The main business and shopping district lies north of Gamla Stan. Officially it's called Norrmalm, but ever since the central train station was built, locals just refer to it as "city center." Norrmalm is roughly bordered by the fruit vendors at Hotorget (Hay Square) to the north, Ostermalm to the east, Kungsholmen to the west and, across the water, Gamla Stan to the south.

Ostermalm resembles parts of Paris, with large tree-lined boulevards and avenues. Strandvagen, Karlavagen, Valhallavagen and Narvavagen are the major thoroughfares there. Ostermalm has developed into one of Stockholm's most affluent residential districts, partly because it's near Djurgarden—an open space that was once a royal park.

To the south of Gamla Stan is the mainland area of Sodermalm. Filled with trendy restaurants, shops and popular discos, this busy neighborhood (often called "Soder") is worth a visit for its progressive ambience.


Regent Birger Jarl founded Stockholm in 1252, when he built the Tre Kronor (Three Crowns) castle and the city walls. The city originally occupied the area known today as Gamla Stan (Old Town), but expansion began as early as the 1300s. During that century and the next, the areas of Norrmalm and Sodermalm became part of Stockholm.

Throughout the 1400s, the close union between Sweden and its neighbors Norway and Denmark evolved into a power struggle, and by the beginning of the 16th century, Denmark was attempting to assert military control over Sweden. Matters came to a head in 1520, when nobleman Gustav Vasa finally rallied enough troops to eject the Danish king from Sweden.

The resulting monarchy, first headed by Gustav Vasa, used Stockholm as its base of power, but the city didn't officially become the capital of Sweden until 1634. All the while, Stockholm maintained its status as an important trade center, controlling access to Lake Malaren from the Baltic Sea.

The arrival of steamships and trains in the 1800s increased the city's international trade and, as a result, its prosperity. During this period, new construction engulfed Stockholm, and much of the city was rebuilt. Residents began moving out into the suburbs, and the city people see today began to take shape.

Sweden remained neutral during World War I and World War II, which helped Stockholm preserve its historical center from the destruction that forced other European cities to rebuild throughout the 1950s and 1960s. Today, Stockholm is a cosmopolitan city that remains one of the business centers of northern Europe.

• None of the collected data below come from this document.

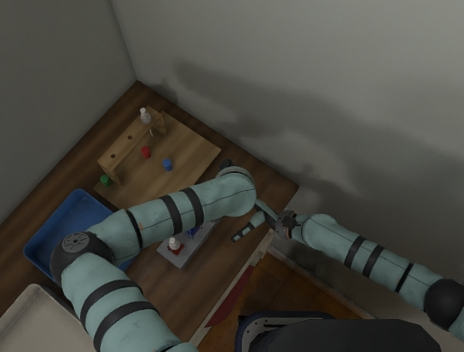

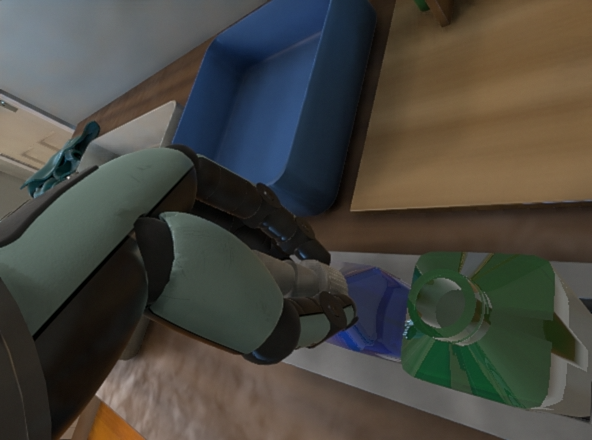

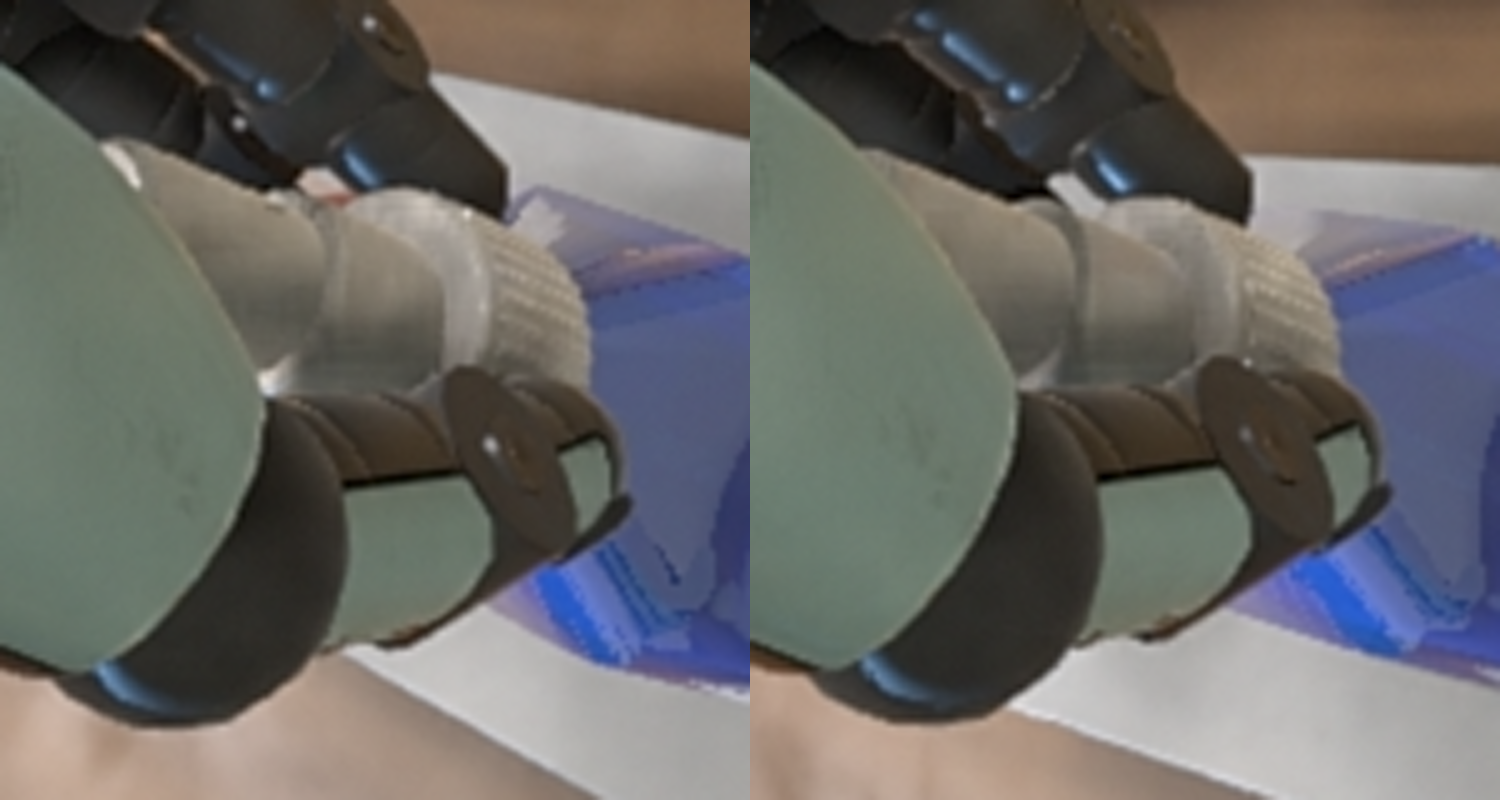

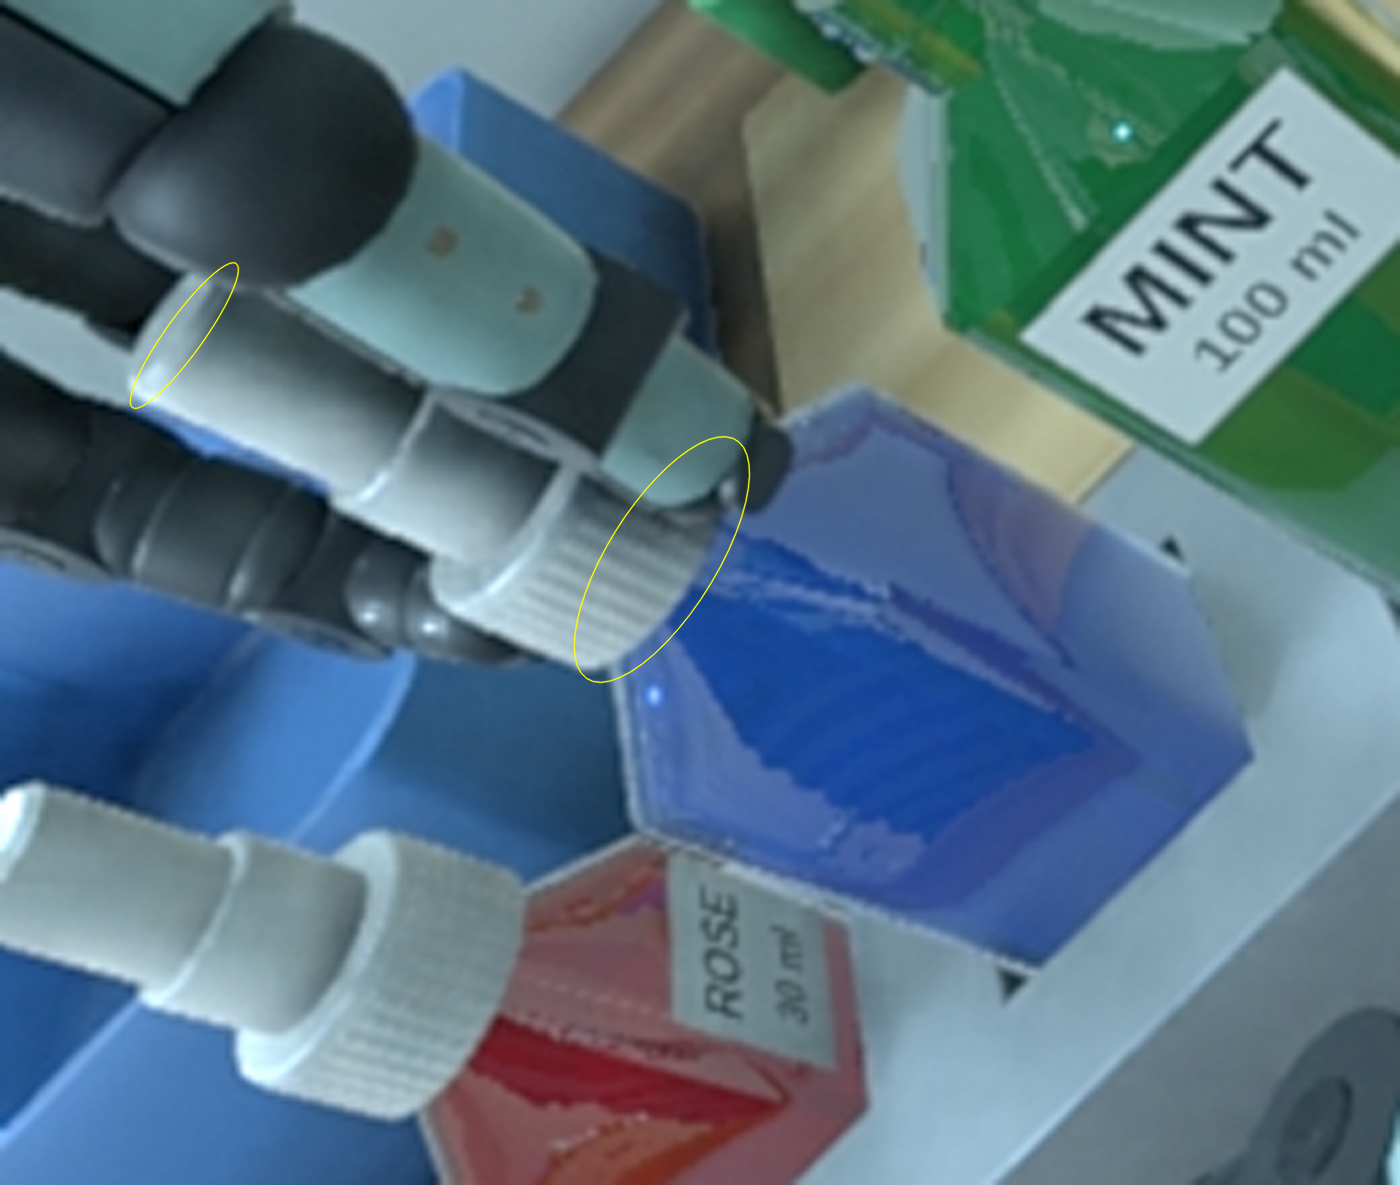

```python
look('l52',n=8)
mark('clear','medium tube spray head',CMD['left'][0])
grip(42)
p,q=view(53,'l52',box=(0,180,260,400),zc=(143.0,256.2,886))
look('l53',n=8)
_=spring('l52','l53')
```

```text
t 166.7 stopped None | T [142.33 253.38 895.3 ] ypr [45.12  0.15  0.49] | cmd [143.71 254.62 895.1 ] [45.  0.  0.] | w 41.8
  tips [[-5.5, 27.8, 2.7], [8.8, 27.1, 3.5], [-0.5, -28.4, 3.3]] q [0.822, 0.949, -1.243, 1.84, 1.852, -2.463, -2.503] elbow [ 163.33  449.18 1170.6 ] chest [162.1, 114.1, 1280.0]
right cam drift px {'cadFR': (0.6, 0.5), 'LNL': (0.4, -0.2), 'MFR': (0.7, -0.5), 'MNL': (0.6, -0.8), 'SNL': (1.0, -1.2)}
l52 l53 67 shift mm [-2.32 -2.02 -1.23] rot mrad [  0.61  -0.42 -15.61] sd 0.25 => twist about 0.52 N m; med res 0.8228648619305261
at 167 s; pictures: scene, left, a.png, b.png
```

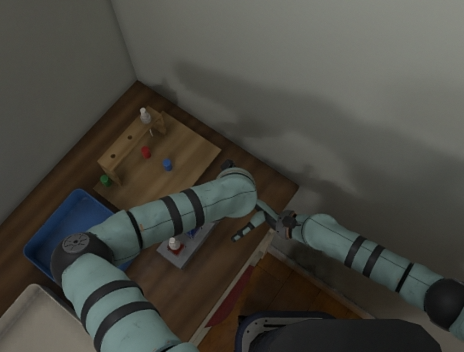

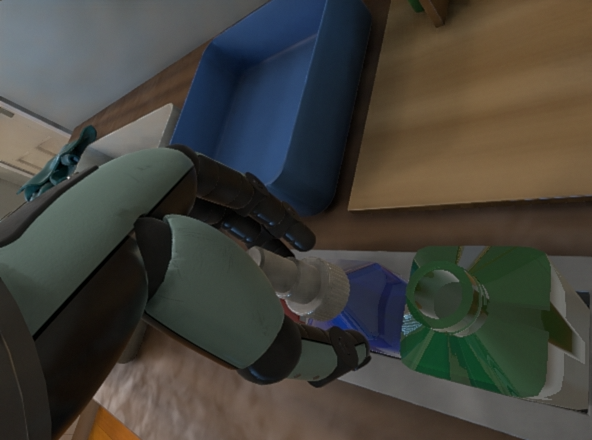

Stockholm is great for walking: It's dotted with relaxing parks to break up your sightseeing. Start your tour in Gamla Stan (Old Town), the historical heart of Stockholm. It has narrow streets, quaint shops and cobblestoned squares. From Stortorget, the scenic square in the center of Gamla Stan, you can visit the majestic Storkyrkan (Stockholm Cathedral), the Kungliga Slottet (Royal Palace), the Nobel Museum and Riddarholmskyrkan (a baroque church that houses the tombs of Swedish royalty).

Other sites are clustered on the island of Djurgarden, once the hunting reserve of Swedish kings. Skansen and Vasa Museet are two of the main attractions there. Other interesting museums in close proximity include the Moderna Museet, the Museum of Medieval History and the Nordiska Museet.

Boats provide tours around the harbor and freshwater Malaren Lake. You can also visit the palace in Drottningholm, the current residence of the Swedish royal family.


Stockholm has a variety of nightspots, including crowded nightclubs, trendy bars, casinos and cafes. Many of the city's busiest clubs are near Stureplan in Ostermalm, but the best bars are spread across the city.

Different crowds tend to flock to different areas. The central area around Stureplan is known for its flashy revelers as well as students. Sodermalm tends to be more relaxed and bohemian, and Gamla Stan is best known for jazz. The choicest establishments are in the city center, Ostermalm and on the fringes of Kungstradgarden. Note that many clubs have a minimum age requirement of 23 or even 25 years to enter.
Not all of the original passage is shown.